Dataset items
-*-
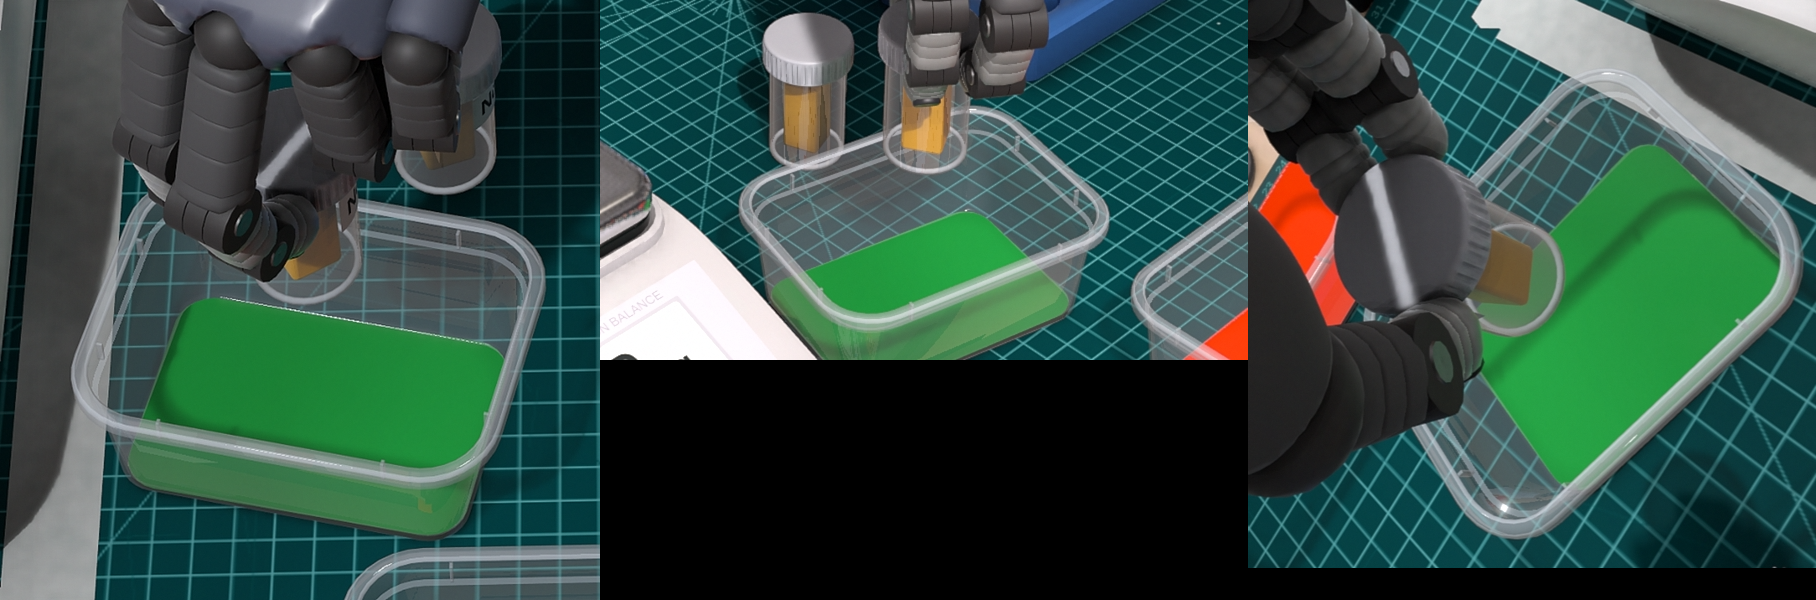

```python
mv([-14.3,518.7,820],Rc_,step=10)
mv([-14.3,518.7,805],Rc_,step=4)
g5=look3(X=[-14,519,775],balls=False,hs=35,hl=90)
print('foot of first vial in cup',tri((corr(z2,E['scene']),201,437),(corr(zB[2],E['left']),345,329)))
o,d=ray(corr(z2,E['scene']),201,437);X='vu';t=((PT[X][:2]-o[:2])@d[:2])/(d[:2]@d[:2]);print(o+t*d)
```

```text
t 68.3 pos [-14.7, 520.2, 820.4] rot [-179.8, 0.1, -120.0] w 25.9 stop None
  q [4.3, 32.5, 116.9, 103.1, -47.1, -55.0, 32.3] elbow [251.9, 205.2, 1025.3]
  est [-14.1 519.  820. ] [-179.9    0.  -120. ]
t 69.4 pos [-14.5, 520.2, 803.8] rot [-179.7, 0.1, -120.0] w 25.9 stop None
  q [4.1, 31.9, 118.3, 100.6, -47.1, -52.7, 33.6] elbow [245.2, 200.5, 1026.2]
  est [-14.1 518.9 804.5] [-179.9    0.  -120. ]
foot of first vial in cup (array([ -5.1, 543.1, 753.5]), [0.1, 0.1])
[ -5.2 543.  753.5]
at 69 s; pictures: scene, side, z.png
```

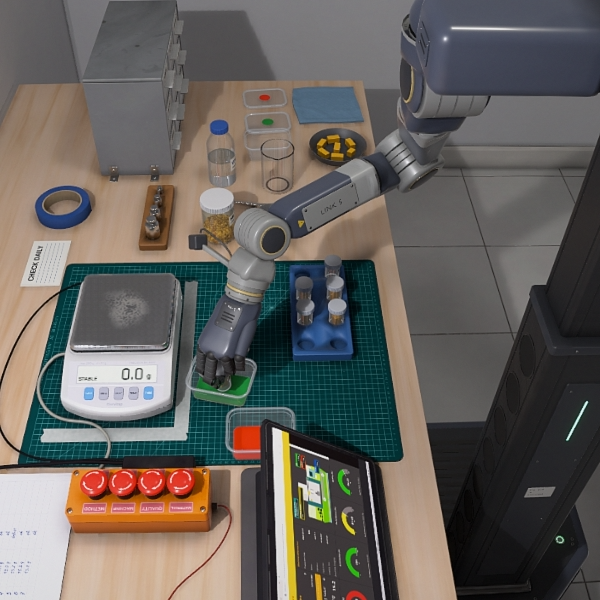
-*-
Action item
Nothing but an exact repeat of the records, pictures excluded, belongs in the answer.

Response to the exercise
```python
mv([-14.3,518.7,820],Rc_,step=10)
mv([-14.3,518.7,805],Rc_,step=4)
g5=look3(X=[-14,519,775],balls=False,hs=35,hl=90)
print('foot of first vial in cup',tri((corr(z2,E['scene']),201,437),(corr(zB[2],E['left']),345,329)))
o,d=ray(corr(z2,E['scene']),201,437);X='vu';t=((PT[X][:2]-o[:2])@d[:2])/(d[:2]@d[:2]);print(o+t*d)
```

```text
t 68.3 pos [-14.7, 520.2, 820.4] rot [-179.8, 0.1, -120.0] w 25.9 stop None
  q [4.3, 32.5, 116.9, 103.1, -47.1, -55.0, 32.3] elbow [251.9, 205.2, 1025.3]
  est [-14.1 519.  820. ] [-179.9    0.  -120. ]
t 69.4 pos [-14.5, 520.2, 803.8] rot [-179.7, 0.1, -120.0] w 25.9 stop None
  q [4.1, 31.9, 118.3, 100.6, -47.1, -52.7, 33.6] elbow [245.2, 200.5, 1026.2]
  est [-14.1 518.9 804.5] [-179.9    0.  -120. ]
foot of first vial in cup (array([ -5.1, 543.1, 753.5]), [0.1, 0.1])
[ -5.2 543.  753.5]
at 69 s; pictures: scene, side, z.png
```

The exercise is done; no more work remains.